Я хотела было встать и уйти, но мои ноги, от чего-то, не хотели слушаться меня. А чужестранец, тем временем, уселся рядом со мной прямо на пыльную землю. Его лицо скрывал от меня капюшон плаща, позволяя мне при этом отлично слышать голос незнакомца. Это был странный и прекрасный напев далекого, неизвестного мне края. Завораживающий и уносящий прочь от того места, и из того времени, в котором я жила. Я словно впала в транс, и перед моими глазами проплывали места, в которых я прежде никогда не была, и люди, которых я раньше не встречала. И там, прямо в моей голове, звучал размеренный голос этого странного незнакомца.

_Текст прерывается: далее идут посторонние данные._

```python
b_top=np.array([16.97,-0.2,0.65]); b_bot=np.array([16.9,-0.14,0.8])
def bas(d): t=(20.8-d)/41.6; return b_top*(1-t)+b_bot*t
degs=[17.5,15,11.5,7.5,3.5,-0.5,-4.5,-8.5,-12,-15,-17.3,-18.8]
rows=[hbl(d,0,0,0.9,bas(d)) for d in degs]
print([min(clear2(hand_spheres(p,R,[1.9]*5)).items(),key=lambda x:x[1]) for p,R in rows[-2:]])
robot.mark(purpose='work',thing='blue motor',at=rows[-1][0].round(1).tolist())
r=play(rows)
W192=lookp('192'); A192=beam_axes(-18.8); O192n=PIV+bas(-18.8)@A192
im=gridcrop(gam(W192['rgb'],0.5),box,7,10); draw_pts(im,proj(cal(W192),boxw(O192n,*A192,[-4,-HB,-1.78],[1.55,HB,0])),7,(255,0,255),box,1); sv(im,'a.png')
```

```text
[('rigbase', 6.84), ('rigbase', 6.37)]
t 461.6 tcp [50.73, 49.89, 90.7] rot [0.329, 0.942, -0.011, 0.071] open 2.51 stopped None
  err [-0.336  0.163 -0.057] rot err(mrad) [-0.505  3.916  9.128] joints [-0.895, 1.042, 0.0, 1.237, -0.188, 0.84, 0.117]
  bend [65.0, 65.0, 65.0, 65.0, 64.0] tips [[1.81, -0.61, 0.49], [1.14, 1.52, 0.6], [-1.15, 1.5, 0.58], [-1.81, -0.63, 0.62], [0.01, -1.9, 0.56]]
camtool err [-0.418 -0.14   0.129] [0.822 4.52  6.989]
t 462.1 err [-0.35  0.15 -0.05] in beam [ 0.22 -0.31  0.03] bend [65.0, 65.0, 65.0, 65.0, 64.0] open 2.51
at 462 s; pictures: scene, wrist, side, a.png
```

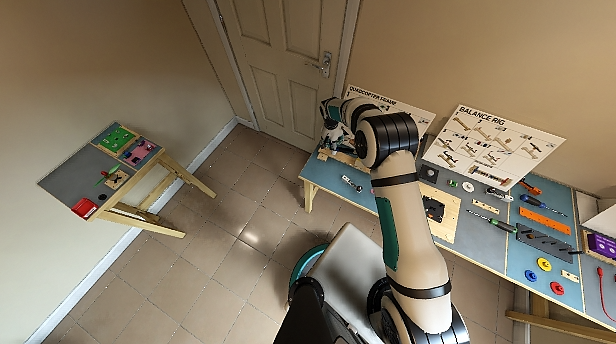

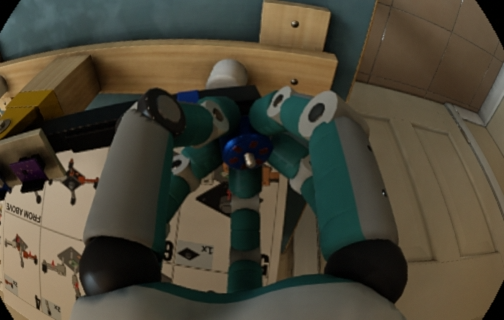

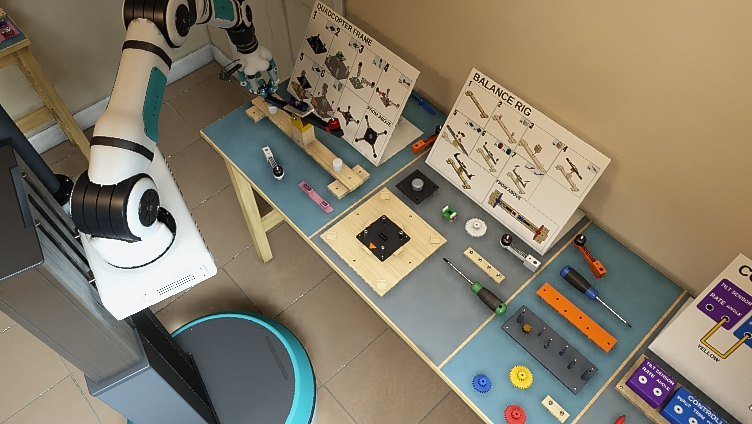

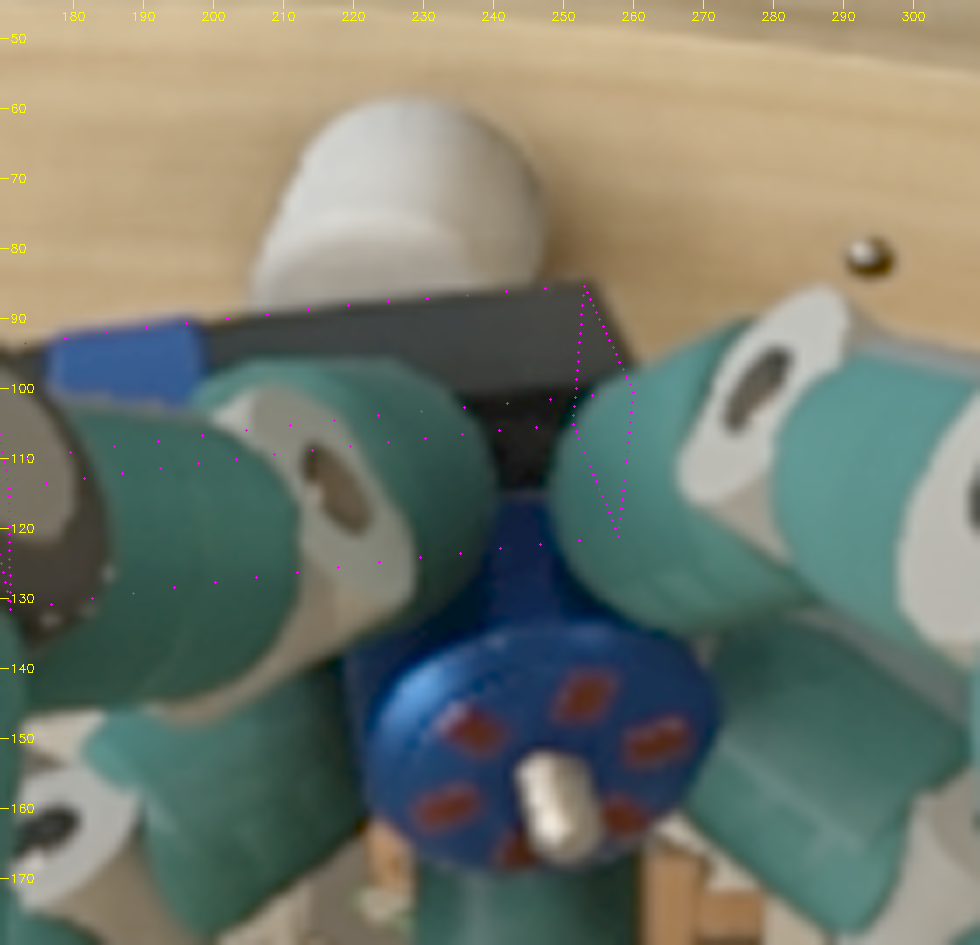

Когда я пришла в себя, то обнаружила, что по-прежнему сижу на краю рыночной площади, но чужестранца, который, без сомнения, был предсказателем судеб, рядом со мной уже не было. Что было в его предсказании? Какая-то глупость, как мне показалось тогда. Как будто бы от меня будет зависеть многое, чуть ли не судьба всей империи. Я не приняла эти слова всерьез, отмахнувшись от этого пророчества. Ну как так могло быть, чтобы я, девчонка, могла повлиять на что-то? Я была всего лишь одной из множества песчинок, кружащихся среди необозримых степей империи. Да, моим отцом был посол Руада в Оране, но это не делало меня саму какой-то особенной. Кем-то, кто мог изменить даже свою судьбу, если таковая и впрямь существовала, не говоря уже о судьбе целой империи.

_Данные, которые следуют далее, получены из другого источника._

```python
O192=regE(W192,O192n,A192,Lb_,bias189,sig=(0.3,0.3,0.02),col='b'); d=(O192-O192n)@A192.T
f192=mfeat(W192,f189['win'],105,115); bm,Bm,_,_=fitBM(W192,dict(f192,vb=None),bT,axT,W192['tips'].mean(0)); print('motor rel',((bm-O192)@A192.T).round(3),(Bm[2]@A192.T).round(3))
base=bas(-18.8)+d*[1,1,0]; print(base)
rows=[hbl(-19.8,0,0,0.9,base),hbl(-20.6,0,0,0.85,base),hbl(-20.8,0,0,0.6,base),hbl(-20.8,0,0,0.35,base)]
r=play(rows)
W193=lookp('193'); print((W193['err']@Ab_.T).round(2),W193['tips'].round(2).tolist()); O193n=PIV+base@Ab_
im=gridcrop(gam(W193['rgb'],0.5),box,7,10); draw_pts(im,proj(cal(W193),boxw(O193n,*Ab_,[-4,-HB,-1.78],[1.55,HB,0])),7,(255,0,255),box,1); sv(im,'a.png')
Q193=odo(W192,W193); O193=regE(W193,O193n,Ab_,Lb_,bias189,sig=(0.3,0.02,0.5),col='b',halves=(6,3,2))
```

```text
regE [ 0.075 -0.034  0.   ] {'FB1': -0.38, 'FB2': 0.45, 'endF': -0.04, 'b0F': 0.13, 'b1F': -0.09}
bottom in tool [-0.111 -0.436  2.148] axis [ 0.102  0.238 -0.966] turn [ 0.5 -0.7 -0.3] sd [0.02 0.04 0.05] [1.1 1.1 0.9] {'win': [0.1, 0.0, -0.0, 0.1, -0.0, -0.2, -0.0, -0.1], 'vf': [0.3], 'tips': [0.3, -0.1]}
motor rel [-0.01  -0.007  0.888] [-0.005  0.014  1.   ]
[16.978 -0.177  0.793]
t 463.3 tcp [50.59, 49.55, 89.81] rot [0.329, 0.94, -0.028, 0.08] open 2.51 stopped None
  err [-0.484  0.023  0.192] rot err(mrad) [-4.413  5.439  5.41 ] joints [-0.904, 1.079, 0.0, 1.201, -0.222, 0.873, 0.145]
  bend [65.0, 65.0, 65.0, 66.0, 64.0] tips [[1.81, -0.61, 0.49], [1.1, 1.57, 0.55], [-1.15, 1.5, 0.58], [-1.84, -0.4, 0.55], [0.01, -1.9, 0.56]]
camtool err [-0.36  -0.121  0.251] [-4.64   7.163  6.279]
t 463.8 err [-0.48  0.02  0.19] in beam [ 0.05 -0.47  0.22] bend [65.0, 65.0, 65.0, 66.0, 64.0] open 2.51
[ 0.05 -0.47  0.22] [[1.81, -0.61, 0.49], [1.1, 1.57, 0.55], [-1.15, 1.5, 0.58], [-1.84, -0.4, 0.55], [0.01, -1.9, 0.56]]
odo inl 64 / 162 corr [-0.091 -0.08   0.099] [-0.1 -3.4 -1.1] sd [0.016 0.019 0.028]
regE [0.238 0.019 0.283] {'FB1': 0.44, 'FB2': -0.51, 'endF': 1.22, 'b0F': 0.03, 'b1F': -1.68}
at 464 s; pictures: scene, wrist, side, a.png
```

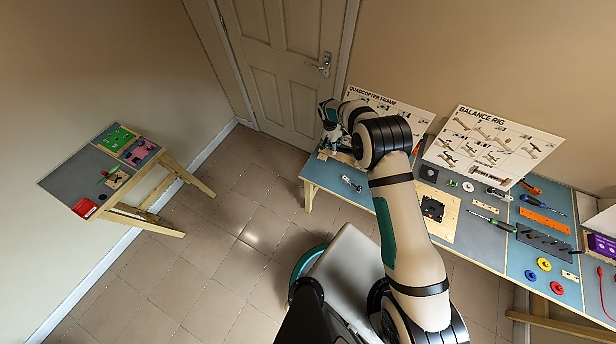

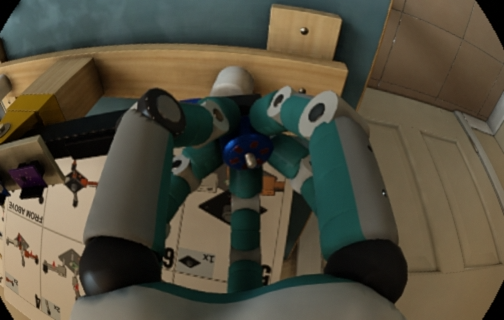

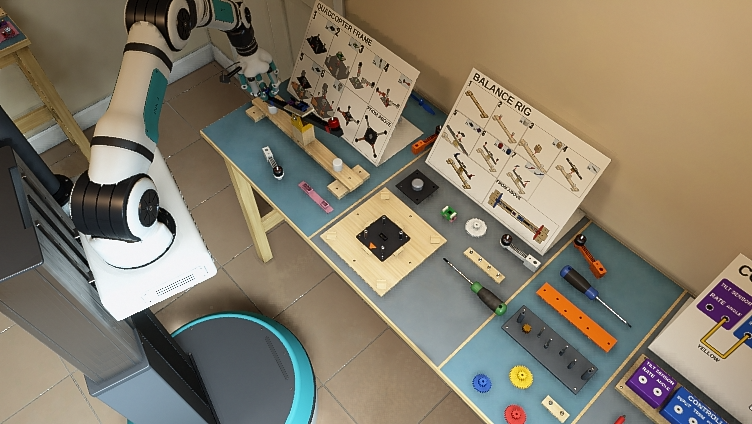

А потом… Потом я впервые увидела его. Точнее, конечно, я видела его и раньше, ведь он довольно известный человек в империи. Но это было в первый раз, когда я видела его так близко. Рядом. Когда я была официально представлена ему. И с того мига все изменилось в моей жизни.

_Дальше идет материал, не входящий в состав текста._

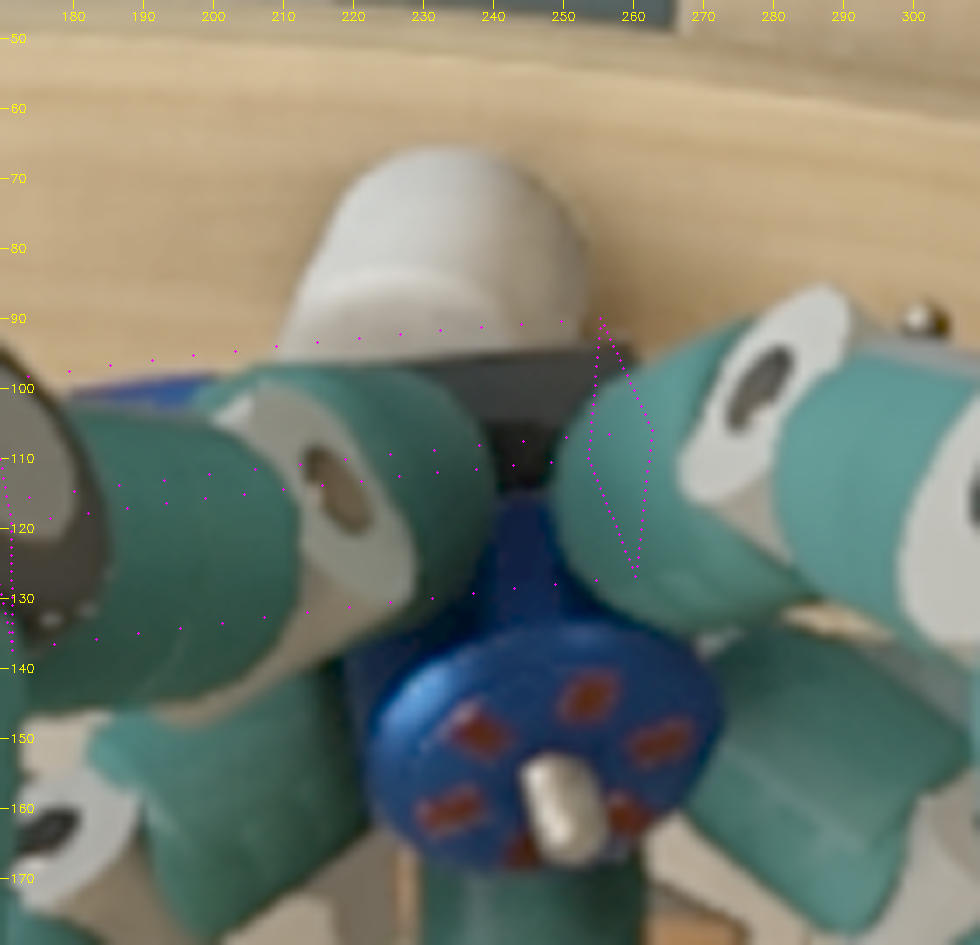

Это был последний год моего обучения в школе искусств. Еще немного, и мне предстояло оказаться на распутье дорог, выбрать одну, по которой мне предстояло пойти в свое будущее. Отец хотел, чтобы я продолжала свое обучение в Руаде. Я же хотела поехать в Орихон, чтобы выбраться, наконец, из-под родительской опеки и хотя бы немного пожить самостоятельной жизнью. Конечно, за мной бы присматривали и в Орихоне, но, все же, не так, как в Руаде. Речь шла об обучении в высшей школе искусств, которая находится в самом Руаде, а не в магистериуме. А я хотела попробовать заняться чем-то еще. Чем-то, что сможет сделать меня чуть более самостоятельной, а не просто поющей птичкой, как иногда ласково называл меня отец.

Но та встреча, она изменила все. Он понравился мне с первого взгляда. И хотя он был старше меня и много выше по положению в обществе, это не могло заставить меня перестать думать о нем. Грезить о нем. Я понимала, что все это было пустыми мечтами, но не могла остановиться. Да, он был тем, с кем я никогда не должна была больше встретиться, но мысли о том, кто покорил мое глупое сердце одним взглядом, стали спасением в череде длинных пустых дней.

А потом я в составе других выпускников школы искусств выступала на торжественном приеме, устроенном в посольстве Руада. И он был там. Я пела, смотря только на него, а он не отрывал взгляда от моего лица.

С того дня все и началось. Мой голос стал меняться. Точнее, сам голос остался прежним, но я начала чувствовать изменения, которые происходили с окружающими, когда я пела. Они плакали, когда я пела о неразделенной любви, и улыбались, когда мои песни были о счастье. Как будто в моем голосе появилось что-то, что могло непосредственно влиять на их эмоции. Конечно, можно было подумать, что это просто мое пение стало более выразительным. Но слезы, блеснувшие в глазах всегда строгого и невозмутимого дирижера хора, когда я пела об утраченном доме, доказали мне, что мое предположение верно.